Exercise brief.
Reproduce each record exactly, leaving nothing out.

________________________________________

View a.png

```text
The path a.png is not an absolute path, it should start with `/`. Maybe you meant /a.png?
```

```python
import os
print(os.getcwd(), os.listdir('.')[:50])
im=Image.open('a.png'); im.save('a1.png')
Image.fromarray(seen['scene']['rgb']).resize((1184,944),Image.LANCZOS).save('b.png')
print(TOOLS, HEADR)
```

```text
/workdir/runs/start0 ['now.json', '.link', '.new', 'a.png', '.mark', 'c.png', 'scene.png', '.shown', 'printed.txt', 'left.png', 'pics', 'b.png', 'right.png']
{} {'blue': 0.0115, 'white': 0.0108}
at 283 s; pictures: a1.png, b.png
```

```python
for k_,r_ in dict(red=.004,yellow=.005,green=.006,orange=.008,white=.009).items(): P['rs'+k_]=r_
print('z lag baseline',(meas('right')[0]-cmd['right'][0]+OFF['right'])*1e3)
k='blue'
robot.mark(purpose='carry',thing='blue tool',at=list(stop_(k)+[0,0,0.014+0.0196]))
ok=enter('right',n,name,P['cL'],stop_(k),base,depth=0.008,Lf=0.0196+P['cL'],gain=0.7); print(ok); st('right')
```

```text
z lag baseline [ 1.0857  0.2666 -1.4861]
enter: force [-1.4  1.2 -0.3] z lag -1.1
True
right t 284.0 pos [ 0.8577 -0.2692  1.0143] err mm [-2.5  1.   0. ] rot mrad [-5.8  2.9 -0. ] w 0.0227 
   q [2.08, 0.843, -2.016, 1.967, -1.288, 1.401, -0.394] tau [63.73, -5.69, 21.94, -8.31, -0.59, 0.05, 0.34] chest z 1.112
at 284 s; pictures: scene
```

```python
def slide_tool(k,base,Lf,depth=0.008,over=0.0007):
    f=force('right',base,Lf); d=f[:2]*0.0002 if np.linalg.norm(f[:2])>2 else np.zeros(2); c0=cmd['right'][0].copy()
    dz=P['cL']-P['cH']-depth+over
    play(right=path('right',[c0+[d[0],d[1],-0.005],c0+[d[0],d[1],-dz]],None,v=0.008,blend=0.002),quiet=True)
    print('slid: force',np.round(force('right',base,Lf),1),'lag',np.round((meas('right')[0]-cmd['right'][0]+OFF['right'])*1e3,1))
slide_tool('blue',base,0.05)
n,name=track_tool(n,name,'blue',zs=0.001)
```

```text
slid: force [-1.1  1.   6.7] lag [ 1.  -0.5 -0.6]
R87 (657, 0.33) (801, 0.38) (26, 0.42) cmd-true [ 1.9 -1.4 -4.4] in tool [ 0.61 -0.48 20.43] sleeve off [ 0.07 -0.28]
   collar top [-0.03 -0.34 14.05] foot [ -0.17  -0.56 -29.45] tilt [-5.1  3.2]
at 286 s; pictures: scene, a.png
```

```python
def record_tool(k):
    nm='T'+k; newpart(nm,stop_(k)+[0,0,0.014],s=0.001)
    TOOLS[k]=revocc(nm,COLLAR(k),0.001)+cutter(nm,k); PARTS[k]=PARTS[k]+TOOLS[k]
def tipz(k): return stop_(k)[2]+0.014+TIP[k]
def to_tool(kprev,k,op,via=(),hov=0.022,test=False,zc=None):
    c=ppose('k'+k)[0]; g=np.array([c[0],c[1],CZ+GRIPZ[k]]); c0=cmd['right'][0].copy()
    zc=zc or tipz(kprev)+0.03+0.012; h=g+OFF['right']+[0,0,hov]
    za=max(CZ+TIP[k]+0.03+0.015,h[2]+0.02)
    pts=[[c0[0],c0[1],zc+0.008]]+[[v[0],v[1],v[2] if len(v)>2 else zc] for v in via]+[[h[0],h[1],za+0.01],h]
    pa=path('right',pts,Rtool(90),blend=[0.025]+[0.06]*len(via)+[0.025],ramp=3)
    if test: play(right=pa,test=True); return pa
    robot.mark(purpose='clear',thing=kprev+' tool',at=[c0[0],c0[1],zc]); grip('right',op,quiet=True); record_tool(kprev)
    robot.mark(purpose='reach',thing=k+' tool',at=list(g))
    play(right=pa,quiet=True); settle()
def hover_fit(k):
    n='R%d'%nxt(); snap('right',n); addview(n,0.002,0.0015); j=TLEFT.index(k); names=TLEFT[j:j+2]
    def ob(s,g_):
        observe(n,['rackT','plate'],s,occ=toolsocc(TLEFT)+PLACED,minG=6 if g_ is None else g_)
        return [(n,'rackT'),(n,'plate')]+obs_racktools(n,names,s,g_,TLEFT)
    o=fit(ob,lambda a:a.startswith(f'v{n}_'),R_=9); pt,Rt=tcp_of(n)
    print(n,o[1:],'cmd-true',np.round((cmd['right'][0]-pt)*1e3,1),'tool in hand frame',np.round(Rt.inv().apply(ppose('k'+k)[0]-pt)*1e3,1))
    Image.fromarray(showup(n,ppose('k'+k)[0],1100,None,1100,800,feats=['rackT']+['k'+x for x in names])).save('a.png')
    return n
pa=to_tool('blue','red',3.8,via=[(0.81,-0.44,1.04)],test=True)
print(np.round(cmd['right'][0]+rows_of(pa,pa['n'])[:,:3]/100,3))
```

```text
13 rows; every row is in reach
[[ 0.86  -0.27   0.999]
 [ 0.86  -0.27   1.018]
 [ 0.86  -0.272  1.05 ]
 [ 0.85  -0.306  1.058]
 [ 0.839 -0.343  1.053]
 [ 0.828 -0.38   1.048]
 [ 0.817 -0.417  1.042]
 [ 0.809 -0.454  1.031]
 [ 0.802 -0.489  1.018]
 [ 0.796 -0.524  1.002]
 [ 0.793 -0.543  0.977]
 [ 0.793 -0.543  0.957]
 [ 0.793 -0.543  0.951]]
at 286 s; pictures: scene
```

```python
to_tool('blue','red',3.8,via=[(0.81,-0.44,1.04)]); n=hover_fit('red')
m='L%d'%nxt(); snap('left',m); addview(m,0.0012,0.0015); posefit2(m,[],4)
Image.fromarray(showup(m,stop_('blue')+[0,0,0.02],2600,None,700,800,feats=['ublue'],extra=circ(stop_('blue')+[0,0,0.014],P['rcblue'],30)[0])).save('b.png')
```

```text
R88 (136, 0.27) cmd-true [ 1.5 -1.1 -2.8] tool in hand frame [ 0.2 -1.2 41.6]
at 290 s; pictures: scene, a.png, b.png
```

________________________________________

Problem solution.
View a.png

```text
The path a.png is not an absolute path, it should start with `/`. Maybe you meant /a.png?
```

```python
import os
print(os.getcwd(), os.listdir('.')[:50])
im=Image.open('a.png'); im.save('a1.png')
Image.fromarray(seen['scene']['rgb']).resize((1184,944),Image.LANCZOS).save('b.png')
print(TOOLS, HEADR)
```

```text
/workdir/runs/start0 ['now.json', '.link', '.new', 'a.png', '.mark', 'c.png', 'scene.png', '.shown', 'printed.txt', 'left.png', 'pics', 'b.png', 'right.png']
{} {'blue': 0.0115, 'white': 0.0108}
at 283 s; pictures: a1.png, b.png
```

```python
for k_,r_ in dict(red=.004,yellow=.005,green=.006,orange=.008,white=.009).items(): P['rs'+k_]=r_
print('z lag baseline',(meas('right')[0]-cmd['right'][0]+OFF['right'])*1e3)
k='blue'
robot.mark(purpose='carry',thing='blue tool',at=list(stop_(k)+[0,0,0.014+0.0196]))
ok=enter('right',n,name,P['cL'],stop_(k),base,depth=0.008,Lf=0.0196+P['cL'],gain=0.7); print(ok); st('right')
```

```text
z lag baseline [ 1.0857  0.2666 -1.4861]
enter: force [-1.4  1.2 -0.3] z lag -1.1
True
right t 284.0 pos [ 0.8577 -0.2692  1.0143] err mm [-2.5  1.   0. ] rot mrad [-5.8  2.9 -0. ] w 0.0227 
   q [2.08, 0.843, -2.016, 1.967, -1.288, 1.401, -0.394] tau [63.73, -5.69, 21.94, -8.31, -0.59, 0.05, 0.34] chest z 1.112
at 284 s; pictures: scene
```

```python
def slide_tool(k,base,Lf,depth=0.008,over=0.0007):
    f=force('right',base,Lf); d=f[:2]*0.0002 if np.linalg.norm(f[:2])>2 else np.zeros(2); c0=cmd['right'][0].copy()
    dz=P['cL']-P['cH']-depth+over
    play(right=path('right',[c0+[d[0],d[1],-0.005],c0+[d[0],d[1],-dz]],None,v=0.008,blend=0.002),quiet=True)
    print('slid: force',np.round(force('right',base,Lf),1),'lag',np.round((meas('right')[0]-cmd['right'][0]+OFF['right'])*1e3,1))
slide_tool('blue',base,0.05)
n,name=track_tool(n,name,'blue',zs=0.001)
```

```text
slid: force [-1.1  1.   6.7] lag [ 1.  -0.5 -0.6]
R87 (657, 0.33) (801, 0.38) (26, 0.42) cmd-true [ 1.9 -1.4 -4.4] in tool [ 0.61 -0.48 20.43] sleeve off [ 0.07 -0.28]
   collar top [-0.03 -0.34 14.05] foot [ -0.17  -0.56 -29.45] tilt [-5.1  3.2]
at 286 s; pictures: scene, a.png
```

```python
def record_tool(k):
    nm='T'+k; newpart(nm,stop_(k)+[0,0,0.014],s=0.001)
    TOOLS[k]=revocc(nm,COLLAR(k),0.001)+cutter(nm,k); PARTS[k]=PARTS[k]+TOOLS[k]
def tipz(k): return stop_(k)[2]+0.014+TIP[k]
def to_tool(kprev,k,op,via=(),hov=0.022,test=False,zc=None):
    c=ppose('k'+k)[0]; g=np.array([c[0],c[1],CZ+GRIPZ[k]]); c0=cmd['right'][0].copy()
    zc=zc or tipz(kprev)+0.03+0.012; h=g+OFF['right']+[0,0,hov]
    za=max(CZ+TIP[k]+0.03+0.015,h[2]+0.02)
    pts=[[c0[0],c0[1],zc+0.008]]+[[v[0],v[1],v[2] if len(v)>2 else zc] for v in via]+[[h[0],h[1],za+0.01],h]
    pa=path('right',pts,Rtool(90),blend=[0.025]+[0.06]*len(via)+[0.025],ramp=3)
    if test: play(right=pa,test=True); return pa
    robot.mark(purpose='clear',thing=kprev+' tool',at=[c0[0],c0[1],zc]); grip('right',op,quiet=True); record_tool(kprev)
    robot.mark(purpose='reach',thing=k+' tool',at=list(g))
    play(right=pa,quiet=True); settle()
def hover_fit(k):
    n='R%d'%nxt(); snap('right',n); addview(n,0.002,0.0015); j=TLEFT.index(k); names=TLEFT[j:j+2]
    def ob(s,g_):
        observe(n,['rackT','plate'],s,occ=toolsocc(TLEFT)+PLACED,minG=6 if g_ is None else g_)
        return [(n,'rackT'),(n,'plate')]+obs_racktools(n,names,s,g_,TLEFT)
    o=fit(ob,lambda a:a.startswith(f'v{n}_'),R_=9); pt,Rt=tcp_of(n)
    print(n,o[1:],'cmd-true',np.round((cmd['right'][0]-pt)*1e3,1),'tool in hand frame',np.round(Rt.inv().apply(ppose('k'+k)[0]-pt)*1e3,1))
    Image.fromarray(showup(n,ppose('k'+k)[0],1100,None,1100,800,feats=['rackT']+['k'+x for x in names])).save('a.png')
    return n
pa=to_tool('blue','red',3.8,via=[(0.81,-0.44,1.04)],test=True)
print(np.round(cmd['right'][0]+rows_of(pa,pa['n'])[:,:3]/100,3))
```

```text
13 rows; every row is in reach
[[ 0.86  -0.27   0.999]
 [ 0.86  -0.27   1.018]
 [ 0.86  -0.272  1.05 ]
 [ 0.85  -0.306  1.058]
 [ 0.839 -0.343  1.053]
 [ 0.828 -0.38   1.048]
 [ 0.817 -0.417  1.042]
 [ 0.809 -0.454  1.031]
 [ 0.802 -0.489  1.018]
 [ 0.796 -0.524  1.002]
 [ 0.793 -0.543  0.977]
 [ 0.793 -0.543  0.957]
 [ 0.793 -0.543  0.951]]
at 286 s; pictures: scene
```

```python
to_tool('blue','red',3.8,via=[(0.81,-0.44,1.04)]); n=hover_fit('red')
m='L%d'%nxt(); snap('left',m); addview(m,0.0012,0.0015); posefit2(m,[],4)
Image.fromarray(showup(m,stop_('blue')+[0,0,0.02],2600,None,700,800,feats=['ublue'],extra=circ(stop_('blue')+[0,0,0.014],P['rcblue'],30)[0])).save('b.png')
```

```text
R88 (136, 0.27) cmd-true [ 1.5 -1.1 -2.8] tool in hand frame [ 0.2 -1.2 41.6]
at 290 s; pictures: scene, a.png, b.png
```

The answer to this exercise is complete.